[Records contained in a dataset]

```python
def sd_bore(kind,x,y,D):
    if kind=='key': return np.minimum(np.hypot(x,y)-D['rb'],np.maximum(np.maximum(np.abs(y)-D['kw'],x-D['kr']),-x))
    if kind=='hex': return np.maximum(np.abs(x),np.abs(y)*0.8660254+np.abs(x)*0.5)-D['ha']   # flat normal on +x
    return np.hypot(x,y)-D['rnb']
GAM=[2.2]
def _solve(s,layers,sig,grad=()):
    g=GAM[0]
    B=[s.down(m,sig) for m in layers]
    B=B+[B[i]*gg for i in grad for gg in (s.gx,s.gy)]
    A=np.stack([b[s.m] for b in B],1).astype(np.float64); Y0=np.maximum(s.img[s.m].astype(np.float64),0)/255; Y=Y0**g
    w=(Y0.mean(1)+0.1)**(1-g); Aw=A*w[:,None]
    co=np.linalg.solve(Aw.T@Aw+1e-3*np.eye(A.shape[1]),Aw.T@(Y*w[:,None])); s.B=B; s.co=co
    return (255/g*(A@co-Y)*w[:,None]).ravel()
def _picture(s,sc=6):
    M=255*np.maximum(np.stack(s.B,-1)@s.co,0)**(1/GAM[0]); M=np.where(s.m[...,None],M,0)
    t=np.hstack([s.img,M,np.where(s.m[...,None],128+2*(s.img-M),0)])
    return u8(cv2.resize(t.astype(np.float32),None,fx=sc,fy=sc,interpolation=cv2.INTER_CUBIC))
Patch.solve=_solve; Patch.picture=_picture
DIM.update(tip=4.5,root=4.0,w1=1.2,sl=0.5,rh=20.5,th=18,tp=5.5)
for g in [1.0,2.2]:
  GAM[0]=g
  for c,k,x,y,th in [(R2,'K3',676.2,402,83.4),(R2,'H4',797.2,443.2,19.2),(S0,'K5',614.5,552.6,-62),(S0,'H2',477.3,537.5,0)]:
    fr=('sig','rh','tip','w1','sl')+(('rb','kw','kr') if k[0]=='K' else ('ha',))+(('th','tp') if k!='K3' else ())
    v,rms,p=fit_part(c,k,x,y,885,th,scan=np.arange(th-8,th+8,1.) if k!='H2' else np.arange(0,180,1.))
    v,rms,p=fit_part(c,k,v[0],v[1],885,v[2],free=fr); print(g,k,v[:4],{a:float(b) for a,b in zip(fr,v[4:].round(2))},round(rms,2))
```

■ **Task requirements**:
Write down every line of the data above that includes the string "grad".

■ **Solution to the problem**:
def _solve(s,layers,sig,grad=()):
    B=B+[B[i]*gg for i in grad for gg in (s.gx,s.gy)]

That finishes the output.